The present study provides new insights to the structure and mechanism of the phosphatase domain of bacterial Pnkp by capturing the enzyme in a complex with Mn²⁺ and citrate (a mimetic of the scissile phosphate). The core fold and the amino acid constituents of the active site are similar to those of λ-Pase, the prototypal binuclear metallophosphoesterase. The fold is embellished by distinctive Cth-specific loop and β-hairpin modules, with the Cth-loop being a good candidate to aid in RNA substrate recognition by virtue of its proximity to the active site. A continuous tract of positive surface potential flanking the CthPnkp active site suggests a role for this surface in RNA binding. It is noteworthy that λ-Pase lacks an analogous positive surface flanking its active site (not shown), which is in keeping with the idea that the physiological substrate for λ-Pase (although unknown) is probably not RNA.

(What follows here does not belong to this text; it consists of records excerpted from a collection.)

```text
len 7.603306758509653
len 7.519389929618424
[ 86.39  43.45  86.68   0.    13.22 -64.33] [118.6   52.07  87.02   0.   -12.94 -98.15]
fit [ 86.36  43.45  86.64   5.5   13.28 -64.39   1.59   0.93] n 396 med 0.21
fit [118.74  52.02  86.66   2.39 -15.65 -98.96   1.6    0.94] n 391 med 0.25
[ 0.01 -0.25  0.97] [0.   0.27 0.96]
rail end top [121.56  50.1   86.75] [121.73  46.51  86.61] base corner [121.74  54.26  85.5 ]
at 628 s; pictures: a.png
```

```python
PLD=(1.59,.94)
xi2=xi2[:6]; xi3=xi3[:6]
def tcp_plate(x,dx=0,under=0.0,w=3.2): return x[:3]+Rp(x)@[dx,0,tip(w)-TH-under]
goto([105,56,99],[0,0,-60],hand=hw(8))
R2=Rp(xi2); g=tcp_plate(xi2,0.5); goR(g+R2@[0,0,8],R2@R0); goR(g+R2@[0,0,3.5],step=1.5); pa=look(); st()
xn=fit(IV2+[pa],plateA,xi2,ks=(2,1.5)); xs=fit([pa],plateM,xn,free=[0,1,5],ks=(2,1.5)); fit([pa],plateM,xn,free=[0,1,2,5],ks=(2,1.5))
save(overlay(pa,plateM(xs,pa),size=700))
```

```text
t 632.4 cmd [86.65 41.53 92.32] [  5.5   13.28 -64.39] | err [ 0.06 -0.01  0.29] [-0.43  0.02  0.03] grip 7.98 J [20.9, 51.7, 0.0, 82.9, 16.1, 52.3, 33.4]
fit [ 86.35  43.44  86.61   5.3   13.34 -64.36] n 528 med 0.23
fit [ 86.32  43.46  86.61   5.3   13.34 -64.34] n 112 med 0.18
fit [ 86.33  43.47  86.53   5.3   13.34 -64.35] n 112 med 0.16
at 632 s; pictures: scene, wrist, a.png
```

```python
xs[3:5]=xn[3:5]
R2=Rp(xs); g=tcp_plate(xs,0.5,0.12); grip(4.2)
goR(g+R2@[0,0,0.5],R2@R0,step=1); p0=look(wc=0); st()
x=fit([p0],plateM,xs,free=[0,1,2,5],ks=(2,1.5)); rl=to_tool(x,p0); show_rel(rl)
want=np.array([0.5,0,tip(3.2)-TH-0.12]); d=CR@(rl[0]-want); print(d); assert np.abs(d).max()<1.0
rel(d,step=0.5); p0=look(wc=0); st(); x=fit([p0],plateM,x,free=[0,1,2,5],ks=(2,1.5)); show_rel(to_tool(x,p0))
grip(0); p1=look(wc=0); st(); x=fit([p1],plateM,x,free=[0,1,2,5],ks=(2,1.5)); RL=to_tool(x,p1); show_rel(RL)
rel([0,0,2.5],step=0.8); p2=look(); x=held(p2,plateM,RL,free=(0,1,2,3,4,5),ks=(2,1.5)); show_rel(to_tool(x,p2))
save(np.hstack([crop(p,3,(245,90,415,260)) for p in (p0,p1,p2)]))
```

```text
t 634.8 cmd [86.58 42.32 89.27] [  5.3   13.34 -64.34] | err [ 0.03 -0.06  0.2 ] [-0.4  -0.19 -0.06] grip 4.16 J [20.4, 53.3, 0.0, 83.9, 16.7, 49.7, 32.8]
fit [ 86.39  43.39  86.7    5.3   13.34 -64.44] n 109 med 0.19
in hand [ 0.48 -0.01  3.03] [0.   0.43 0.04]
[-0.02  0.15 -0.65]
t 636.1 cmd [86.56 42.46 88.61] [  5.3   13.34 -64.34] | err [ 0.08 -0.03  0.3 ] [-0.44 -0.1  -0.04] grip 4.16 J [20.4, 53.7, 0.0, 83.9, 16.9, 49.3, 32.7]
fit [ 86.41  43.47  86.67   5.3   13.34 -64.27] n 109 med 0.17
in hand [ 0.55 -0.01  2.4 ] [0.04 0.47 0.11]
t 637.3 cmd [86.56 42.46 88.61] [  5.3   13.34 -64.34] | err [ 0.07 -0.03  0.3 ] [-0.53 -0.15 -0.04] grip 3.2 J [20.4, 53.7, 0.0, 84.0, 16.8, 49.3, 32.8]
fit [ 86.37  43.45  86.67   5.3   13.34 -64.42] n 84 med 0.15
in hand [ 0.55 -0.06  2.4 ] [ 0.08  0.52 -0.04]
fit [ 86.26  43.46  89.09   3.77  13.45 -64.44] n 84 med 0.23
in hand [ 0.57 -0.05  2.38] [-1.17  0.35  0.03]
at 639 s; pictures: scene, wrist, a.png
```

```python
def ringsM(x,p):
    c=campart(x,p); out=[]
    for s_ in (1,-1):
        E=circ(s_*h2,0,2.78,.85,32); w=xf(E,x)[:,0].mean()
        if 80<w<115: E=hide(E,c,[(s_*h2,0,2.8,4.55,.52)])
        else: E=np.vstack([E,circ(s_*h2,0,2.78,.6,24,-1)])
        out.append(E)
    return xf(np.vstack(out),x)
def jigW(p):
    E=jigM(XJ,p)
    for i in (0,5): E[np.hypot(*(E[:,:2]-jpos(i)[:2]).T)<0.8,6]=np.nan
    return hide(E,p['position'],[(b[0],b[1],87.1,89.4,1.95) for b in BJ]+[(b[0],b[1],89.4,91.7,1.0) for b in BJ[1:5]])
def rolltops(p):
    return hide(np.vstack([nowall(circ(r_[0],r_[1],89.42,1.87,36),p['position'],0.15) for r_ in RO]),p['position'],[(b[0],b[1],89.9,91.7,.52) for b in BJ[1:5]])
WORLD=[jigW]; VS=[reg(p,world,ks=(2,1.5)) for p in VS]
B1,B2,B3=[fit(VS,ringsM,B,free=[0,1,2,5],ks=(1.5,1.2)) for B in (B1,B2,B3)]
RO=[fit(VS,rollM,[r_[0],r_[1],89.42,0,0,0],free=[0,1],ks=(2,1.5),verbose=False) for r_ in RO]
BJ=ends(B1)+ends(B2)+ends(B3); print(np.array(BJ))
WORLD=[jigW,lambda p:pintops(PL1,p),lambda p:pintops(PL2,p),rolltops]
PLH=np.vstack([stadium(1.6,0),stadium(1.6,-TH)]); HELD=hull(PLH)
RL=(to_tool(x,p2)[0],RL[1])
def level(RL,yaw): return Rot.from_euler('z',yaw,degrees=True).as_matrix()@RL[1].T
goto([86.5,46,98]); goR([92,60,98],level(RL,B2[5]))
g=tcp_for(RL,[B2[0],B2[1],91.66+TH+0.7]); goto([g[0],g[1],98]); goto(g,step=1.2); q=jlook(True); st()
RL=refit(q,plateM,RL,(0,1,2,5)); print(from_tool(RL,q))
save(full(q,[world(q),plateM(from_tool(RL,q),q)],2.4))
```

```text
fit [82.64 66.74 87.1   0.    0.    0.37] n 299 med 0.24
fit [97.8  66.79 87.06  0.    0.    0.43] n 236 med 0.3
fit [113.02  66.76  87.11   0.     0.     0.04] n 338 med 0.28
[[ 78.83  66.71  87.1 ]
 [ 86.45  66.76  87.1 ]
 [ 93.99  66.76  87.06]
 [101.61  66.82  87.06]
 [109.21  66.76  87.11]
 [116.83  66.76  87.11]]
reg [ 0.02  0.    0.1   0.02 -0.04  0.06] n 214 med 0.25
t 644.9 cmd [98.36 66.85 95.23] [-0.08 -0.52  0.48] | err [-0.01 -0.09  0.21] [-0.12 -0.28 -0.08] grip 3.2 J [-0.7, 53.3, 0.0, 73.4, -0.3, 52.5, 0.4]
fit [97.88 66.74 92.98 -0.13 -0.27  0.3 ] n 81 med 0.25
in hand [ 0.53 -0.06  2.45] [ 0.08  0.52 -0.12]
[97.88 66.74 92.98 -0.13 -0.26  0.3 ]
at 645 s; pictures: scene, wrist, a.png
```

The crystallized phosphatase domain of bacterial Pnkp is a monomer. In contrast, the crystallized kinase domain is a homodimer. The kinase–kinase homodimer interface can now be presumed to be the principal driver of the homodimeric quaternary structure of the isolated full-length CthPnkp protein (2) and of Pnkp in the context of the Pnkp-Hen1 RNA repair complex, which is a (Pnkp)₂(Hen1)₂ tetramer (5). The Hen1 methyltransferase domain is a monomer (6, 7), and the ligase-Hen1(N) complex is a 1:1 heterodimer (4). The parallel orientation of the kinase domain protomers in the kinase homodimer in the crystal structure, combined with aforementioned knowledge of the structures of all other component modules, supports a model for the (Pnkp)₂(Hen1)₂ tetramer (11) in which the central phosphatase domains reside on the same face of the kinase dimer and serve as linkers to pairs of LIG-Hen1 heterodimers. The next challenge will be to crystallize the complete Pnkp-Hen1 complex, the structure of which can be solved based on the now full suite of high-resolution crystal structures of the component domains.

To our knowledge, the CthPnkp phosphatase is the first example of a structurally defined binuclear metallophosphoesterase dedicated to RNA repair or modification. Other RNA end-healing enzymes belong to unrelated enzyme superfamilies (discussed in 28). To our knowledge, the only other binuclear metallophosphoesterase dedicated to RNA modification is the intron-debranching enzyme Dbr1 that hydrolyzes the 2′–5′ phosphodiester linkage of the excised lariat intron product of eukaryal pre-mRNA splicing. Dbr1, like CthPnkp, is a Mn²⁺-dependent phosphodiesterase, and mutational analysis of Dbr1 highlights the essentiality of many of the conserved side chains that comprise the active sites of CthPnkp and λ-Pase (22).

ACCESSION NUMBERS

The coordinates for the refined model of CthPnkp phosphatase have been deposited in the RCSB protein structure database (PDB ID code 4J6O).

FUNDING

Funding for open access charge: National Institutes of Health [GM42498].

Conflict of interest statement. None declared.